Late yesterday, the Governor and legislative leaders announced that a $2.00 increase to the minimum wage in California is in order and needs to happen.

Really?

A 25% minimum wage hike when nearly two million Californians are out of work – and small businesses in every community are dying on the vine?

When huge uncertainties and new costs of the Affordable Care Act are already hitting Main Street?

Really?

It appears that the same new supermajority that vowed to exercise restraint in the wake of $60 billion in new sales and income taxes stemming from Prop 30 has proven that they’d prefer to turn a deaf ear to their own devastated constituents and listen to Sacramento special interests instead.

Funny – this is the same host of state leaders who rejected markedly higher wage increases proposed by public employee unions in recent state negotiations. They settled on a 4.5% increase, saying that’s the most our already-strapped state could handle at this time.

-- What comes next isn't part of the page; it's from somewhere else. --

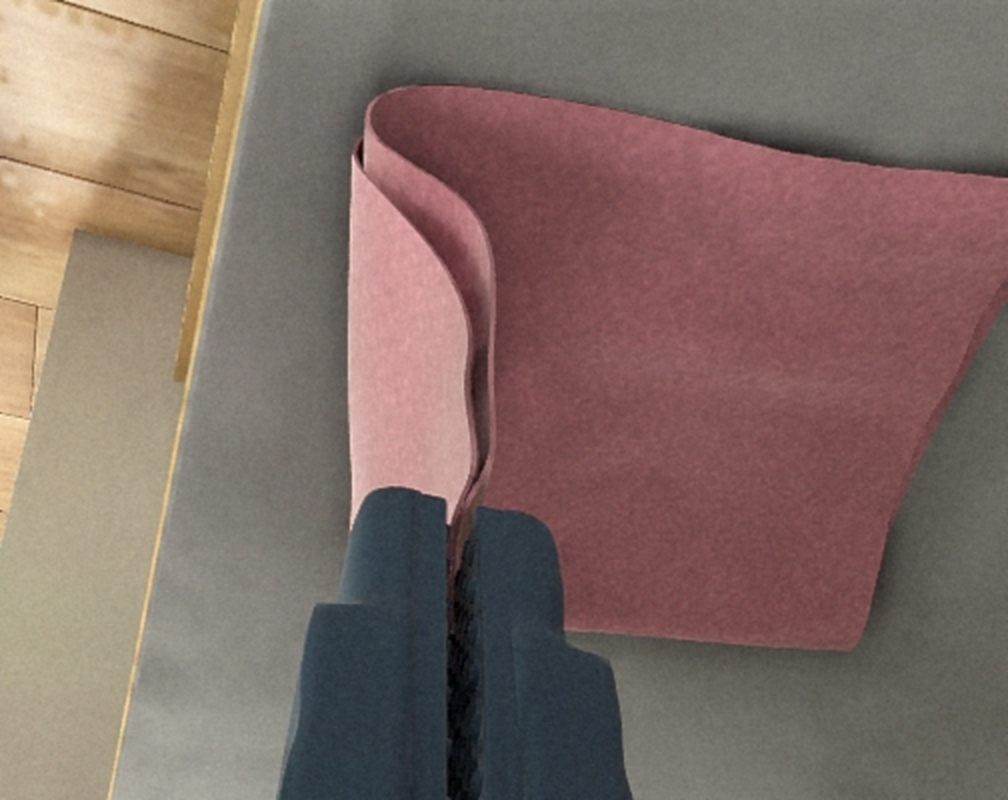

Why, then, is it acceptable for our self-proclaimed penny-pinching politicians to proclaim that higher wages for public employees will be a burden for the state, but not apply that rule to our #1 job creators, small businesses. And in addition recklessly agree to over five times that amount as a wage hike on those who are struggling the most in our communities.  Let’s not forget: 99.2% of all businesses in California are small businesses, and small businesses create 2/3 of all net new jobs.

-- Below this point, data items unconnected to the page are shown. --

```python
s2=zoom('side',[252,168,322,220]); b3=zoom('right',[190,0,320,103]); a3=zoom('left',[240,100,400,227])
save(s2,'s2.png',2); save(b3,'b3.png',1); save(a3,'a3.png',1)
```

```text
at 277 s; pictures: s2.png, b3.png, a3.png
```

It is obvious many of our leaders don’t understand how a small business is run or the sheer economic fallout these new costs will have. Those who claim “It’s long overdue for employees to make more money” simply don’t get it. A minimum wage is a starting wage – never intended to be a long-term wage. When new and unanticipated costs go up for a business that already has nothing in the till, how do you think that money comes about? It doesn’t – an employer must now face the grim crossroad of raising prices (further driving away customers) or, more likely, paring back shifts and hours, or handing out pink slips.

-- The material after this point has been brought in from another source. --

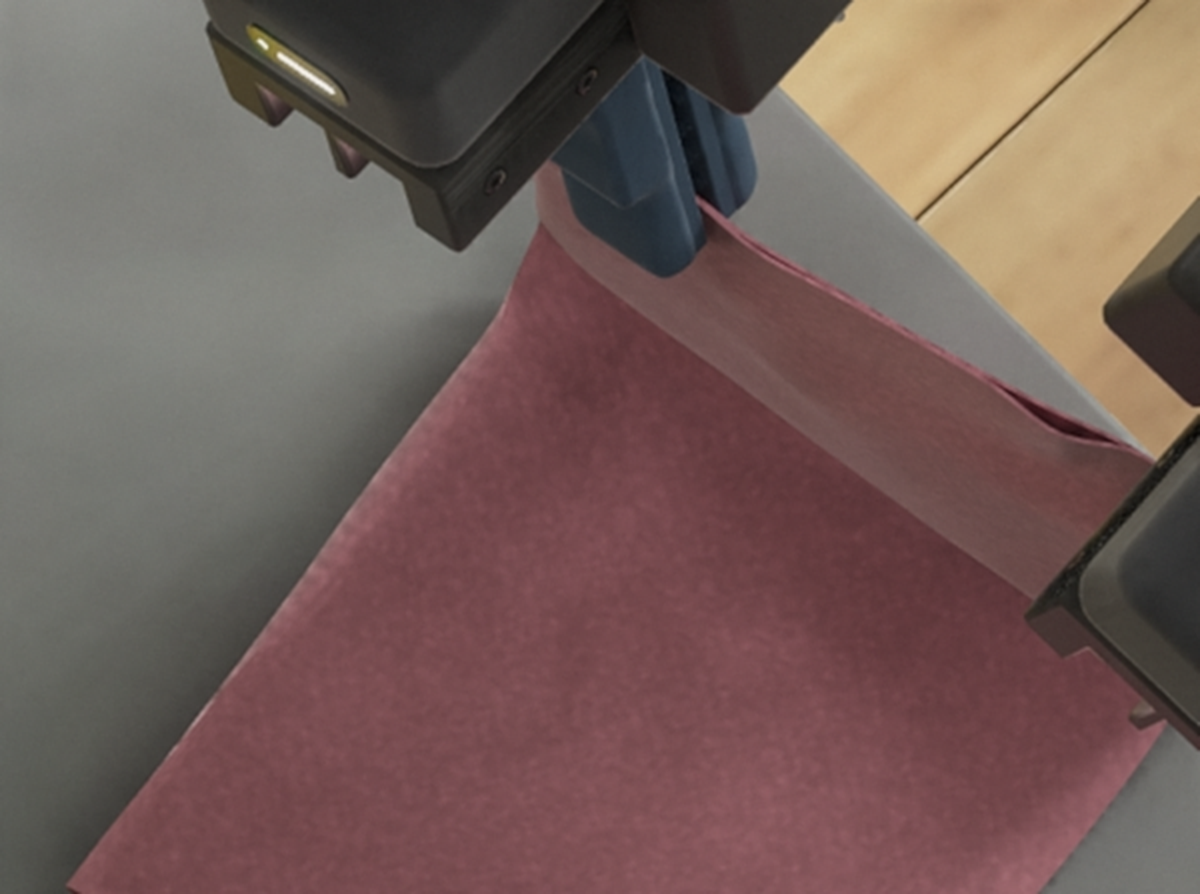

A member of ours with a fledgling restaurant and catering company in Northern California told me just yesterday, “I love my employees – they are my family. It will devastate me if I have to cut their hours or, worse, let them go.”

And even small businesses that pay above minimum wage will feel a huge impact if AB 10 passes, for they will now be forced to pay higher wages among their staff. It may sound like “the right thing for them to do”, but again – where does that money come from? If it’s not there it will have to come from somewhere. That “somewhere” will most likely be from the very individuals wage hike proponents aim to help: entry-level employees.

Let’s not forget – both Republicans and Democrats alike have previously approved minimum wage hikes and felt quite the hangover shortly thereafter.  We should recall that both Presidents Bush, 41 and 43, went along with increases and so did the Newt Gingrich Congress in 1996 only to regrettably witness severe job loss thereafter. After the July 2009 increase in the federal minimum wage, 600,000 teen jobs disappeared in the following six months even as the Gross Domestic Product expanded.

A minimum wage increase has a nice ring to it – – it’s warm and fuzzy verbiage with politicians who think they’re scoring points with voters by promising jobs, a step up in the workplace, and a chance for small businesses to grow and thrive.

If AB 10 passes, watch the house of cards fall on every Main Street in every California community:

If you have a job – especially an entry level job – good luck keeping it, let alone finding a chance to grow in the company;

If you’re looking for a job, the best of luck to you: your elected officials just made finding a position as a line cook, retail clerk, or server that much further out of reach;

And if you have or are thinking of running a small business, we can only pray for you in a state with the highest sales, income and gas taxes, the most sweeping and devastating regulations and frivolous lawsuits continuing to abound on almost every Main Street block.

Governor and Legislature: Job CERTAINTY is what Californians need right now, not a 25% wage hike on the backs of our devastated small employers.

We hope that every Californian will contact their legislators and the Governor to tell them  that AB 10 is the wrong way out of the deep hole Californians are in, the wrong way to create jobs, the wrong way to give us the hope and future the people of our state so desperately deserve right now.